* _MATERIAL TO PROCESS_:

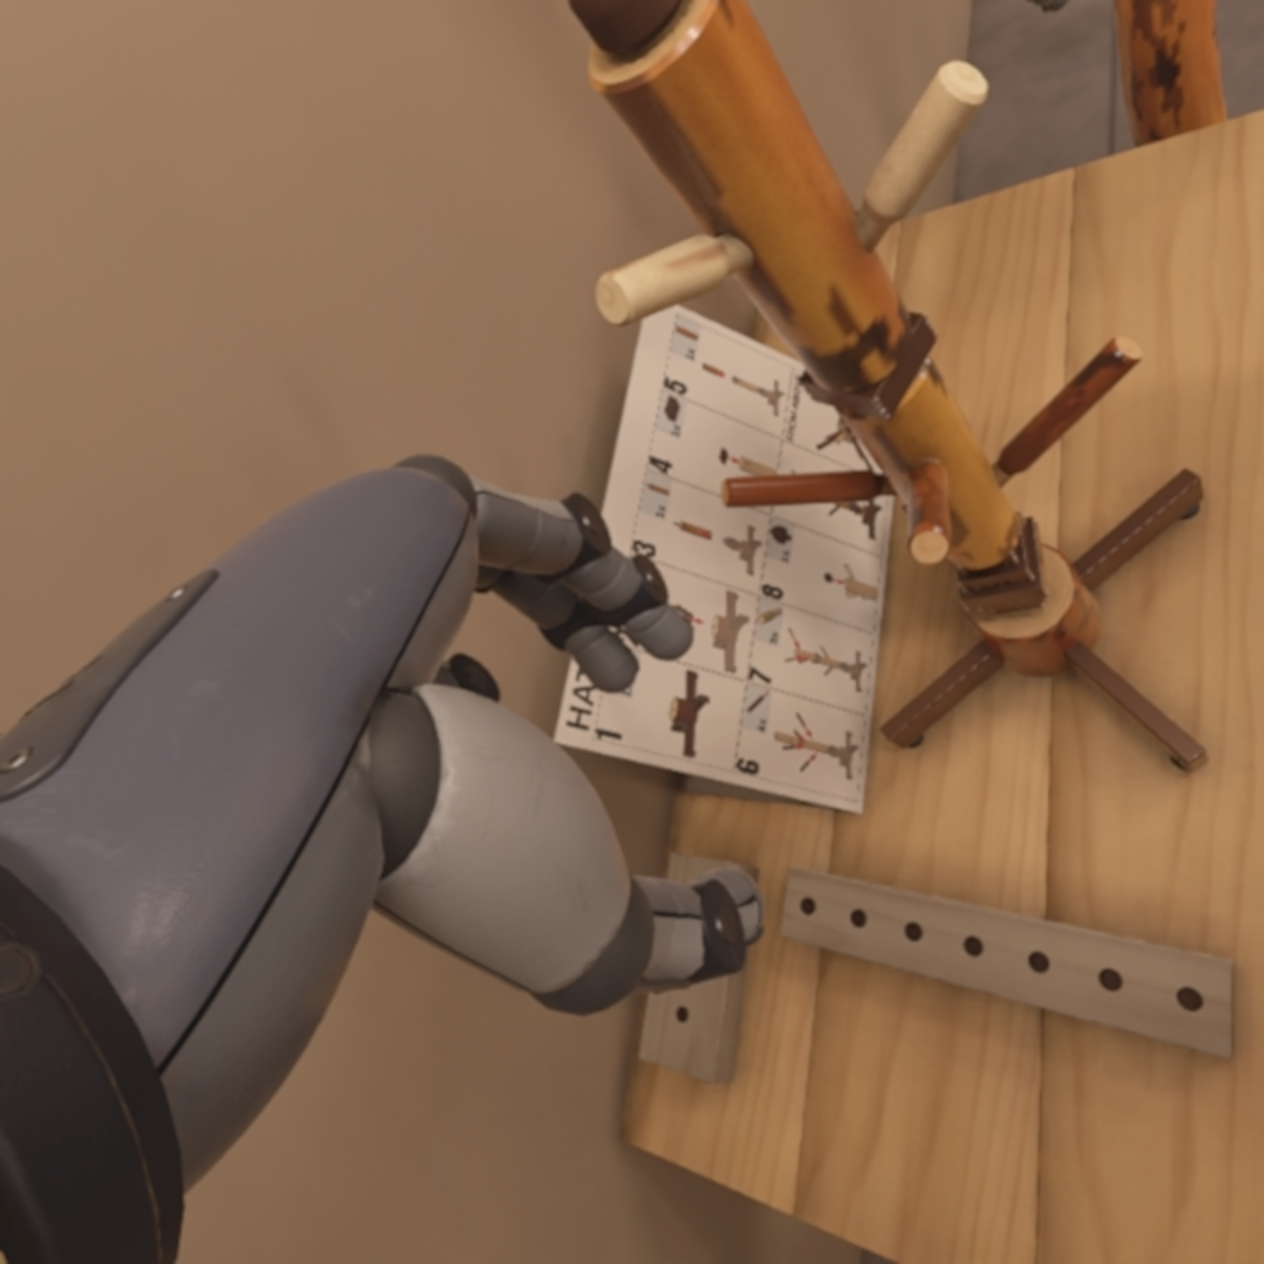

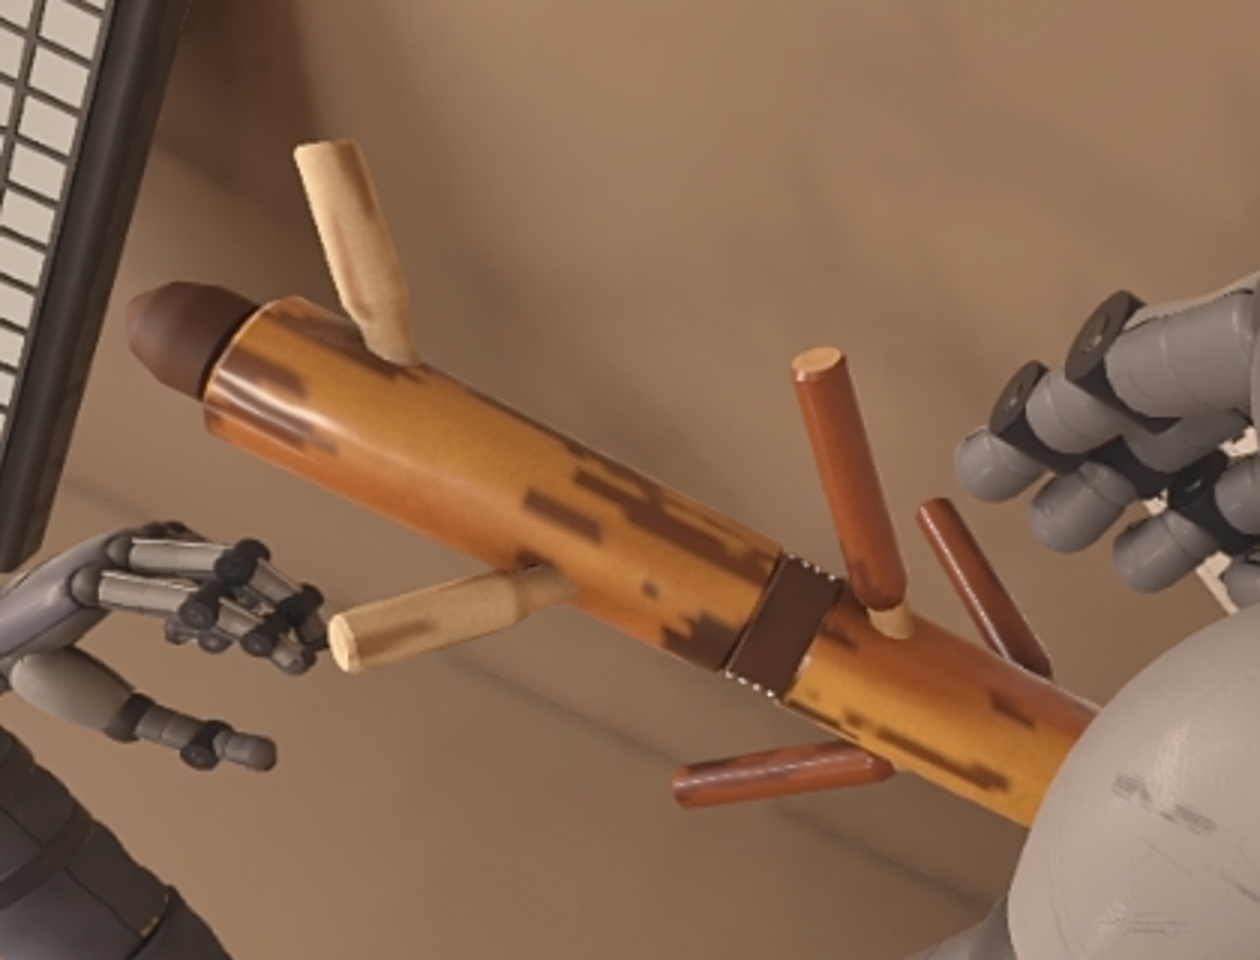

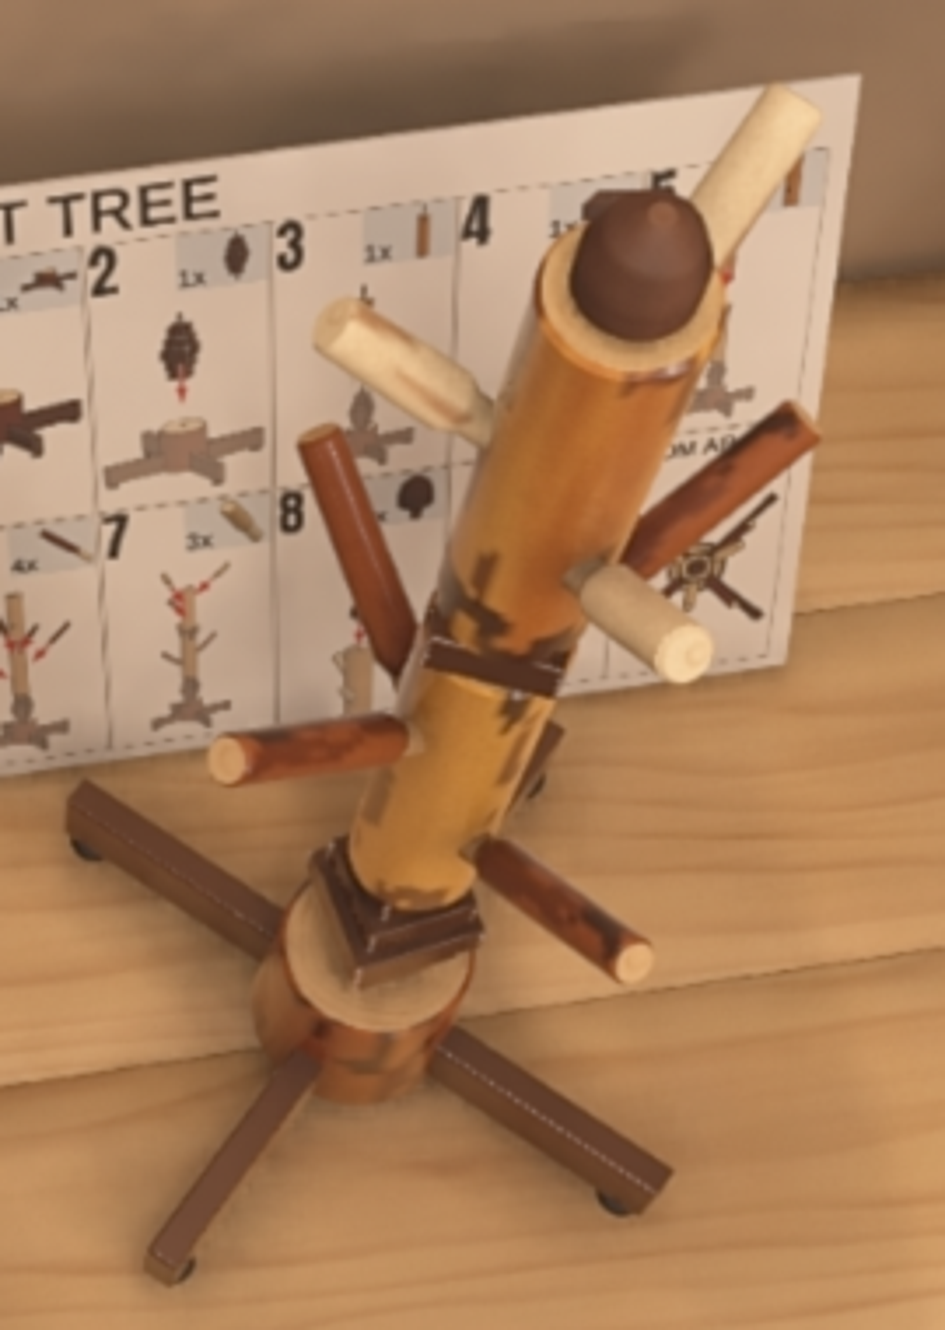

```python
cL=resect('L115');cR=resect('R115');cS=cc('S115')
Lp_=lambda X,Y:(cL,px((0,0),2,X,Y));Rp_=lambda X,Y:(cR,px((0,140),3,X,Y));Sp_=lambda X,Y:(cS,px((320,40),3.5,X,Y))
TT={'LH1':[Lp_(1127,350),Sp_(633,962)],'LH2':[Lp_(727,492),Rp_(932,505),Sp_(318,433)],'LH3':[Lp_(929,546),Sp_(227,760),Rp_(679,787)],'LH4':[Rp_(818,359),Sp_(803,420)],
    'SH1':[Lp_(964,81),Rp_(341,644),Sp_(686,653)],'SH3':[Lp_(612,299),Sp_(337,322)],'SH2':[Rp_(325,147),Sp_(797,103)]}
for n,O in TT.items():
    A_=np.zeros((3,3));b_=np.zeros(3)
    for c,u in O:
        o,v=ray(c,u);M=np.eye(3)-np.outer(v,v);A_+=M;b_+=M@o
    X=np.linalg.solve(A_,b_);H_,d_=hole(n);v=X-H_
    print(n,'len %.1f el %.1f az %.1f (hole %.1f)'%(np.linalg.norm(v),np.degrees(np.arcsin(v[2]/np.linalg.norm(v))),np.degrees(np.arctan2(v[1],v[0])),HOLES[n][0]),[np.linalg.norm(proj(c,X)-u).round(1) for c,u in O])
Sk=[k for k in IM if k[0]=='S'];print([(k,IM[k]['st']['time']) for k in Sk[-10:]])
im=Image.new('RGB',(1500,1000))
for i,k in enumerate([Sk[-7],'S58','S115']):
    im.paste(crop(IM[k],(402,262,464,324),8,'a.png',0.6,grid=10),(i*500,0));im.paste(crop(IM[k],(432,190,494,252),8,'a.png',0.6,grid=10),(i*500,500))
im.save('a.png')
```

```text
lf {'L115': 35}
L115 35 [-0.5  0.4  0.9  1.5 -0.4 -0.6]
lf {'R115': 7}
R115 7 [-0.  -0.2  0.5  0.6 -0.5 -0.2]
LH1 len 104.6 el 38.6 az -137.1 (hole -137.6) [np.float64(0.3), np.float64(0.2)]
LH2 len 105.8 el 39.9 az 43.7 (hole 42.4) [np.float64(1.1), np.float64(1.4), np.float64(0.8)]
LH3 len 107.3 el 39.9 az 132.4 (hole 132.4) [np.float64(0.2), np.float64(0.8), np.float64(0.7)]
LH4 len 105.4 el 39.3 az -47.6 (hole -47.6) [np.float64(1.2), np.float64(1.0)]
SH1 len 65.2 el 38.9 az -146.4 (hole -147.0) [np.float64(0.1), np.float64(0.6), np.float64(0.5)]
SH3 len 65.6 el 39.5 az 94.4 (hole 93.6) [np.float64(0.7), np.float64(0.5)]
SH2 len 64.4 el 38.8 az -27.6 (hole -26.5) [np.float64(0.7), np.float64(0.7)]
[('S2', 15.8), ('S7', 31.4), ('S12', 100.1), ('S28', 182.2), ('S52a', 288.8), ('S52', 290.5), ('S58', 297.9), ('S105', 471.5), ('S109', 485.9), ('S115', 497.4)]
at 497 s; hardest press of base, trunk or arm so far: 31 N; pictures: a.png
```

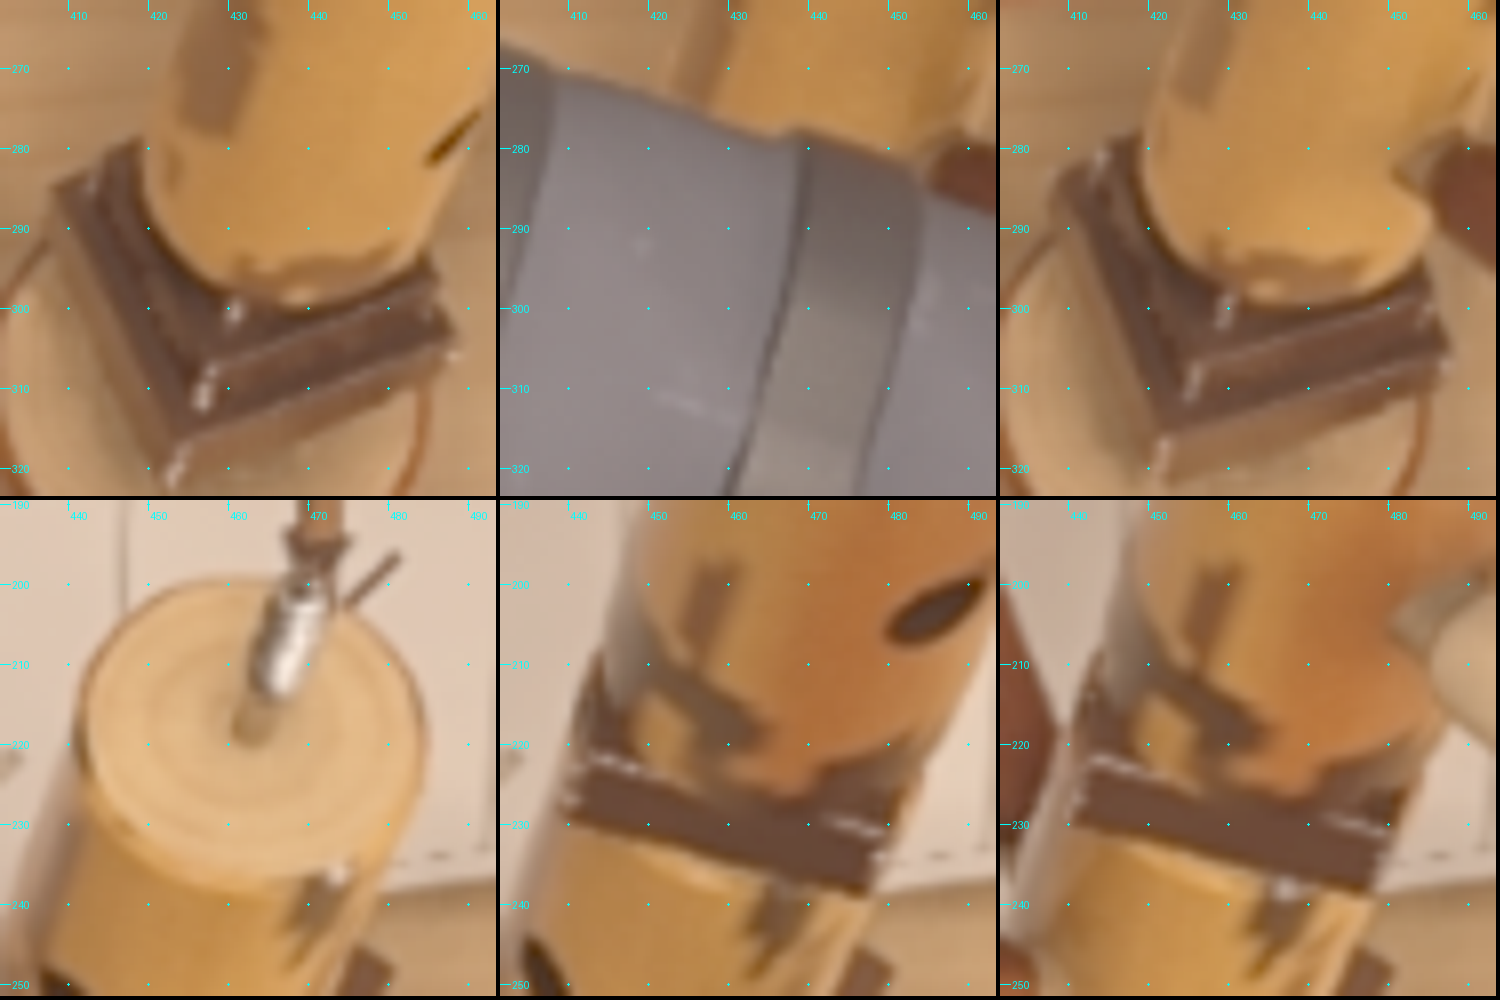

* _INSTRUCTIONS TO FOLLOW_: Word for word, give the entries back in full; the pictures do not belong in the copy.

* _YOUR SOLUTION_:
```python
cL=resect('L115');cR=resect('R115');cS=cc('S115')
Lp_=lambda X,Y:(cL,px((0,0),2,X,Y));Rp_=lambda X,Y:(cR,px((0,140),3,X,Y));Sp_=lambda X,Y:(cS,px((320,40),3.5,X,Y))
TT={'LH1':[Lp_(1127,350),Sp_(633,962)],'LH2':[Lp_(727,492),Rp_(932,505),Sp_(318,433)],'LH3':[Lp_(929,546),Sp_(227,760),Rp_(679,787)],'LH4':[Rp_(818,359),Sp_(803,420)],
    'SH1':[Lp_(964,81),Rp_(341,644),Sp_(686,653)],'SH3':[Lp_(612,299),Sp_(337,322)],'SH2':[Rp_(325,147),Sp_(797,103)]}
for n,O in TT.items():
    A_=np.zeros((3,3));b_=np.zeros(3)
    for c,u in O:
        o,v=ray(c,u);M=np.eye(3)-np.outer(v,v);A_+=M;b_+=M@o
    X=np.linalg.solve(A_,b_);H_,d_=hole(n);v=X-H_
    print(n,'len %.1f el %.1f az %.1f (hole %.1f)'%(np.linalg.norm(v),np.degrees(np.arcsin(v[2]/np.linalg.norm(v))),np.degrees(np.arctan2(v[1],v[0])),HOLES[n][0]),[np.linalg.norm(proj(c,X)-u).round(1) for c,u in O])
Sk=[k for k in IM if k[0]=='S'];print([(k,IM[k]['st']['time']) for k in Sk[-10:]])
im=Image.new('RGB',(1500,1000))
for i,k in enumerate([Sk[-7],'S58','S115']):
    im.paste(crop(IM[k],(402,262,464,324),8,'a.png',0.6,grid=10),(i*500,0));im.paste(crop(IM[k],(432,190,494,252),8,'a.png',0.6,grid=10),(i*500,500))
im.save('a.png')
```

```text
lf {'L115': 35}
L115 35 [-0.5  0.4  0.9  1.5 -0.4 -0.6]
lf {'R115': 7}
R115 7 [-0.  -0.2  0.5  0.6 -0.5 -0.2]
LH1 len 104.6 el 38.6 az -137.1 (hole -137.6) [np.float64(0.3), np.float64(0.2)]
LH2 len 105.8 el 39.9 az 43.7 (hole 42.4) [np.float64(1.1), np.float64(1.4), np.float64(0.8)]
LH3 len 107.3 el 39.9 az 132.4 (hole 132.4) [np.float64(0.2), np.float64(0.8), np.float64(0.7)]
LH4 len 105.4 el 39.3 az -47.6 (hole -47.6) [np.float64(1.2), np.float64(1.0)]
SH1 len 65.2 el 38.9 az -146.4 (hole -147.0) [np.float64(0.1), np.float64(0.6), np.float64(0.5)]
SH3 len 65.6 el 39.5 az 94.4 (hole 93.6) [np.float64(0.7), np.float64(0.5)]
SH2 len 64.4 el 38.8 az -27.6 (hole -26.5) [np.float64(0.7), np.float64(0.7)]
[('S2', 15.8), ('S7', 31.4), ('S12', 100.1), ('S28', 182.2), ('S52a', 288.8), ('S52', 290.5), ('S58', 297.9), ('S105', 471.5), ('S109', 485.9), ('S115', 497.4)]
at 497 s; hardest press of base, trunk or arm so far: 31 N; pictures: a.png
```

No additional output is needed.